Secondly, they proceed to the case in which $G$ is not simply connected. Then $E$ may be nontrivial. Their first definition of the Chern-Simons action in this case is as follows: take a four manifold $B$ whose boundary is $M$ (this is guaranteed to exist), extend $E$ and $A$ to a bundle with connection over $B$ (as far as I understand this may fail to exist, but at this point we assume existence) and put $$ S(A) = \frac{k}{8 \pi^2} \int_B \mathrm{Tr} \left( F \wedge F \right). $$ Then they write that "standard argument" shows that if $k$ is an integer, then $S(A)$ is independent, modulo $1$, of the choice of $B$ and the extension of $E$ and $A$ over $B$. They don't reproduce this standard argument, but let me write what I think they mean.

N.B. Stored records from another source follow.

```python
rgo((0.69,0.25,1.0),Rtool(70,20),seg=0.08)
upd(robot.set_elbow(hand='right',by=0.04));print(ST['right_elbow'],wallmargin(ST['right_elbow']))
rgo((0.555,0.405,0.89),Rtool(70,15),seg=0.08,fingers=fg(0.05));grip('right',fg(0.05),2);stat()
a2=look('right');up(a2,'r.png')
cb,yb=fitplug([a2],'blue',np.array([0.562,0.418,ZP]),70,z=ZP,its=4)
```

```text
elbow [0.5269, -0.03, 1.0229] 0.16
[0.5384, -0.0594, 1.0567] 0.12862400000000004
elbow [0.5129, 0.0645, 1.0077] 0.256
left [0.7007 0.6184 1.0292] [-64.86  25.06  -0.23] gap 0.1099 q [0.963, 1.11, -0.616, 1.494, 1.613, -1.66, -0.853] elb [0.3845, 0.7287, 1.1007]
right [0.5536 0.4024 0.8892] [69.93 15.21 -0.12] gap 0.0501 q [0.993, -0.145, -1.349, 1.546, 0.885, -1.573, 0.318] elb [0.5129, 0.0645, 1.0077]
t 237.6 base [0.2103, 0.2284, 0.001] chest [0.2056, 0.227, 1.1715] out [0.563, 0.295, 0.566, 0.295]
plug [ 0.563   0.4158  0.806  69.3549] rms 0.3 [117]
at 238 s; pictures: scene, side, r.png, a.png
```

Given some other $B'$ with appropriate extension we consider $B$ with its orientation reversed and glue the two together to obtain a closed four-manifold $X$. Then one probably needs to show that the two extensions of $(E,A)$ may be glued together to obtain a $G$-bundle with a connection over the whole $X$. I don't know if this is automatically true, but let's just assume this for now. Then the difference of two values of the Chern-Simons action is $$ S(A)_{B'} - S(A)_B = \frac{k}{8 \pi^2} \int_X \mathrm{Tr} \left( F \wedge F \right). $$ Now I think one would like to say that the right hand side is an integer. However, I'm not sure if this is true. For example for $G = \mathrm{U}(1)$ one can construct a line bundle over $X = \mathbb{CP}^2$ such that $ \int_X F \wedge F = 4 \pi^2,$ and in this case the right hand side of the formula above is $\frac{1}{2}$. Am I doing something wrong? Maybe some factor of $2$ is implicitly hidden in "$\mathrm{Tr}$" in the abelian case?

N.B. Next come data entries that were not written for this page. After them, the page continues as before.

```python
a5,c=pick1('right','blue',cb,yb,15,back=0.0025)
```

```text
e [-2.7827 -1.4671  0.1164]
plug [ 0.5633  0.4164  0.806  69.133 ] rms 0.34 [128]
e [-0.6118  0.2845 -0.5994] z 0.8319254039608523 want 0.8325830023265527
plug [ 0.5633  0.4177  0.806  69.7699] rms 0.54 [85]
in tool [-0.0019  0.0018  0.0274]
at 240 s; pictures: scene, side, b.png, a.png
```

Further, I would like to remark that in the case that $G = \mathrm{SU}(n)$ and $\mathrm{Tr}$ - the trace form associated to the fundamental representation we have that $\frac{1}{8 \pi^2} \int_X \mathrm{Tr} (F \wedge F)$ is the integral of the second Chern class of $E$, which is known to be an integer. I don't know if similar statement can be made for other (semi)simple Lie groups.


1 Answer 1


Let me answer the second part of your question: In the Abelian case there is no trace at all. The term $$\frac{1}{8\pi^2} \int F\wedge F$$ is indeed the second Chern number of the $U(1)$ bundle. This is an integer only on Spin manifolds (which you can easily prove using the Atiyah-Singer index theorem). For non-Spin manifolds such as $\mathbb{CP}^2$ it can be a half-integer as you pointed out. This is just an indication that the theories with odd $k$ are not well defined on non-Spin manifolds. The theories with $k$ odd are sometimes called spin-Chern-Simons theories and require a choice of spin structure in addition to the $U(1)$ bundle, so they are only consistent on Spin manifolds. They are examples of spin-TQFTs.

Edit: The proof of integrality on spin manifolds directly follows from the AS index theorem which (forgetting about the metric) states that on a closed four-manifold

$$\text{ind} D = \frac{1}{8\pi^2} \int F\wedge F$$

$\text{ind} D$ just counts zero-modes of the Dirac operator, so it is an integer.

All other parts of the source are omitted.